Le PPR met à la disposition de chaque comité consultatif une enveloppe annuelle pour couvrir les dépenses autorisées des projets approuvés au cours d'une année. La valeur et la durée d'un projet sont les deux facteurs clés qui ont une incidence sur le nombre de projets financés durant une année. Lorsque la valeur ou la durée d'un projet augmente, le nombre de projets subventionnés diminue. Les projets sont classés en deux catégories : les bourses (généralement des bourses de formation) et les subventions (généralement des subventions de fonctionnement).

En vertu des règles du PPR, le report d'une année à l'autre d'une portion non utilisée d'une allocation n'est pas permis.17 On se rappellera qu'à partir de 1999, les allocations versées à chacun des comités consultatifs s'élevaient à 200 000 $ (Île-du-Prince-Édouard, Nouveau-Brunswick) ou à 1 000 000 $ (Terre-Neuve et Labrador, Nouvelle-Écosse, Manitoba, Saskatchewan) par année.

Parmi les nombreuses approches différentes qui peuvent être utilisées pour répartir une allocation de 1 000 000 $, nous décrirons deux exemples extrêmes : une approche qui consiste à financer un projet à raison de 1 000 000 $ par année pendant trois ans, et une autre qui consiste à financer 100 projets à raison de 10 000 $ par année pendant trois ans chacun.

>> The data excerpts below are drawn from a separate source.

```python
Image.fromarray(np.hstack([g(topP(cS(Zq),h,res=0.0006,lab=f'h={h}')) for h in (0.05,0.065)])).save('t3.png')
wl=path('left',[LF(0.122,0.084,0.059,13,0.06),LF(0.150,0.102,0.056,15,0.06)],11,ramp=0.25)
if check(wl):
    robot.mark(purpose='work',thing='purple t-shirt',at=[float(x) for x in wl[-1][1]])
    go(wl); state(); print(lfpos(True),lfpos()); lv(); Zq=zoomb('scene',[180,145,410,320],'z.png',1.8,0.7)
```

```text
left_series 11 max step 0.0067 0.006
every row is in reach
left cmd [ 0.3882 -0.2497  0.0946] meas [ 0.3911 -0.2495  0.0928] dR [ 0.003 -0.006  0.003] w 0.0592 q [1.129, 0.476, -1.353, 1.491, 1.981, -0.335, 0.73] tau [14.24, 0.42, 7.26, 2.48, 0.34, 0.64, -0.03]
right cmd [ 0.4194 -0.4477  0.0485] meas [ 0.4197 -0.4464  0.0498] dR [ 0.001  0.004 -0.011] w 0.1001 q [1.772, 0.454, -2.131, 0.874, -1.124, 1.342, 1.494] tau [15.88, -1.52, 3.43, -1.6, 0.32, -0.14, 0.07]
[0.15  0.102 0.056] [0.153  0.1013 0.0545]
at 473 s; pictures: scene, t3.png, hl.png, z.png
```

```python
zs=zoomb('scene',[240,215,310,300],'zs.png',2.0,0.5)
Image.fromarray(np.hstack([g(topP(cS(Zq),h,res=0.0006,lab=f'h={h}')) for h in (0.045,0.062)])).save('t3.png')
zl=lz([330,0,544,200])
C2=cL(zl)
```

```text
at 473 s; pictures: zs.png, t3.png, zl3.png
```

Ces deux approches permettront l'utilisation complète de l'allocation pendant trois ans. Après la première année, et pour les deux années suivantes, aucun autre chercheur ne pourra obtenir de financement ( « être recruté ou maintenu en poste » ). Une autre approche pourrait consister à ne retenir que les projets à petits budgets et d'une durée d'un an. Cette troisième approche permettrait de maximiser le nombre de chercheurs subventionnés, mais elle se limiterait aux petits projets pouvant être menés à bien en un an. Il existe, bien sûr, de nombreuses variations de ces approches. Le Tableau 6, qui porte sur les bourses, et le Tableau 7, qui porte sur les subventions, décrivent les résultats de certaines des approches utilisées par les six comités consultatifs.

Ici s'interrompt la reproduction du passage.